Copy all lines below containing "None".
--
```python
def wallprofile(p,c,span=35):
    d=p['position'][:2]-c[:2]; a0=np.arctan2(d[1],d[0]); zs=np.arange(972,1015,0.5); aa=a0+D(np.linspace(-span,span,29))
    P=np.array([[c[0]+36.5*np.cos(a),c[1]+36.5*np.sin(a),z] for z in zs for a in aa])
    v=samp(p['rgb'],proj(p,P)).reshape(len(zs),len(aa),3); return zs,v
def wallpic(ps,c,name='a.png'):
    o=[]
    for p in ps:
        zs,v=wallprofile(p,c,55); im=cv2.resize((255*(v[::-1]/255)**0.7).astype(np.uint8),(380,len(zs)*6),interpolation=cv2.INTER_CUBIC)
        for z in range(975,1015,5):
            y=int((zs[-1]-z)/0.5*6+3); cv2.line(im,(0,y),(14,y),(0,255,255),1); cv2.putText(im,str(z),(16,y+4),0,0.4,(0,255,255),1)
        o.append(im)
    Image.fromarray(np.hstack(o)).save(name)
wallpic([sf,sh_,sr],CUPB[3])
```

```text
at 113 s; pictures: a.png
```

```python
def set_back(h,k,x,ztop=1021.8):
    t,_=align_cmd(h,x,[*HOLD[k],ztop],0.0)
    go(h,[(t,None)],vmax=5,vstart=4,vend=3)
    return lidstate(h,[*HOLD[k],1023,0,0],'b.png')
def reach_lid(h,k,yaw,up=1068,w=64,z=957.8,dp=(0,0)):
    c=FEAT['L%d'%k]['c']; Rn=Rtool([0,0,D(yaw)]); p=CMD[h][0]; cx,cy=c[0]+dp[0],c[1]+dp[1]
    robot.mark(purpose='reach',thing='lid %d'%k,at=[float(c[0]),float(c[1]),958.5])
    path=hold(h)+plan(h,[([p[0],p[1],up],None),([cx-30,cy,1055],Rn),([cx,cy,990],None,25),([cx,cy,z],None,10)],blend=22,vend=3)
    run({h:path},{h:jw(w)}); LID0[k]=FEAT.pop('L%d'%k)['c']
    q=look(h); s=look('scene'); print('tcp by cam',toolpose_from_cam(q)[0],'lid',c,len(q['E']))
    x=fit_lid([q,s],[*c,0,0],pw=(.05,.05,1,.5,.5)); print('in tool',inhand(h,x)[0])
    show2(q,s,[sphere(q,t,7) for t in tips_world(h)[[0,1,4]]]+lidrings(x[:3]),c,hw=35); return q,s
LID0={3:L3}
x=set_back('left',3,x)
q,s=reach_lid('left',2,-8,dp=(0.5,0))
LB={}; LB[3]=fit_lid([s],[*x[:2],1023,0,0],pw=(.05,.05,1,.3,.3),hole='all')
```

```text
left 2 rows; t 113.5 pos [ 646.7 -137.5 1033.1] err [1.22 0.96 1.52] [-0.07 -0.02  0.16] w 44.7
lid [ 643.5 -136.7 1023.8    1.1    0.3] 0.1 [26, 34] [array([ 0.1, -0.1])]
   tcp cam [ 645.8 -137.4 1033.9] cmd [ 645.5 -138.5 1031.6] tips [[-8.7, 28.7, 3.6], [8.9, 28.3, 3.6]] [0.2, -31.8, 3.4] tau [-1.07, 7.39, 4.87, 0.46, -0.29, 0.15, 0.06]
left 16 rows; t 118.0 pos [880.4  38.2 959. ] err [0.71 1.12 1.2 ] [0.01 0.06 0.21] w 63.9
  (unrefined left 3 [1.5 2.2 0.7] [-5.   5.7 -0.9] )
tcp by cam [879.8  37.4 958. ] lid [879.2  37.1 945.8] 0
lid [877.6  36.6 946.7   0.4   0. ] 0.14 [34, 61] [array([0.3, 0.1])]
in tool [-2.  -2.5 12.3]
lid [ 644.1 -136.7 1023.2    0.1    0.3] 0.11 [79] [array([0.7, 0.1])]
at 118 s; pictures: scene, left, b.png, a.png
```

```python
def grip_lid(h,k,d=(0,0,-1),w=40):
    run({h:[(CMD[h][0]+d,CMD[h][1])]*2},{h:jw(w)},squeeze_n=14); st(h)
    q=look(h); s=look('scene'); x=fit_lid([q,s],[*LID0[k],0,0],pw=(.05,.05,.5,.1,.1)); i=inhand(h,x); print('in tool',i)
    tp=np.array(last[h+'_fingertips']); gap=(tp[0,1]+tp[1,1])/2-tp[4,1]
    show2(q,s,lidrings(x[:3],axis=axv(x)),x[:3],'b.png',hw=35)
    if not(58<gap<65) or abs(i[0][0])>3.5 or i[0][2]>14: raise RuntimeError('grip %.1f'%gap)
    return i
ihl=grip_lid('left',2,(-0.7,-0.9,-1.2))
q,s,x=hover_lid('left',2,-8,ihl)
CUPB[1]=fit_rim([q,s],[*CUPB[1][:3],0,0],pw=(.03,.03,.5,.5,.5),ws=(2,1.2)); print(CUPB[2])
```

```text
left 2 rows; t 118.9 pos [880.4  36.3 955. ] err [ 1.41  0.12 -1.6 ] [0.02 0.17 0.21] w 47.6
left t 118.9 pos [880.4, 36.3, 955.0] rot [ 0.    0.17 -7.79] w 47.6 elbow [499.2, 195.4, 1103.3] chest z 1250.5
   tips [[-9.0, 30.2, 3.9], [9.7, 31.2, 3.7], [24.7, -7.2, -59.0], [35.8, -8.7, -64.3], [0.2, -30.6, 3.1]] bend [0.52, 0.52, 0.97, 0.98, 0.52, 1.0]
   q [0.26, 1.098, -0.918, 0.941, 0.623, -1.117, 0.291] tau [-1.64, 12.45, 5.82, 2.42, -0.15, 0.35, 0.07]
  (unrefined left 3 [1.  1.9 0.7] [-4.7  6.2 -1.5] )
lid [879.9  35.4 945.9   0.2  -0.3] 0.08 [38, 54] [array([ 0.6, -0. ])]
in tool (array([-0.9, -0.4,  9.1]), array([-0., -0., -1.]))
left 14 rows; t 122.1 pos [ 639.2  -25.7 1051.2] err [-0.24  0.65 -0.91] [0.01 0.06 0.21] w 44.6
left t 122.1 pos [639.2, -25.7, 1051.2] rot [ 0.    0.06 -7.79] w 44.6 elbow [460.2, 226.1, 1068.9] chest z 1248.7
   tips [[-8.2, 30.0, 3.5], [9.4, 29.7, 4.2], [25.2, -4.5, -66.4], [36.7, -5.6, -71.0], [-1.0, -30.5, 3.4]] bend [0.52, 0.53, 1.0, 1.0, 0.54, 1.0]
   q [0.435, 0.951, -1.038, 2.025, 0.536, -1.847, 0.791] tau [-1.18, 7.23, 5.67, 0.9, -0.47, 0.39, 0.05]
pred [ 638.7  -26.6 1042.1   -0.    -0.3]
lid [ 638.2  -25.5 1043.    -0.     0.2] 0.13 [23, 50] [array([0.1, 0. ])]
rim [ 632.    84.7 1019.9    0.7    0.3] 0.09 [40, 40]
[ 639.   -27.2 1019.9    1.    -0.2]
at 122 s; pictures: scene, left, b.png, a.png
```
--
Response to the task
    go(h,[(t,None)],vmax=5,vstart=4,vend=3)
    path=hold(h)+plan(h,[([p[0],p[1],up],None),([cx-30,cy,1055],Rn),([cx,cy,990],None,25),([cx,cy,z],None,10)],blend=22,vend=3)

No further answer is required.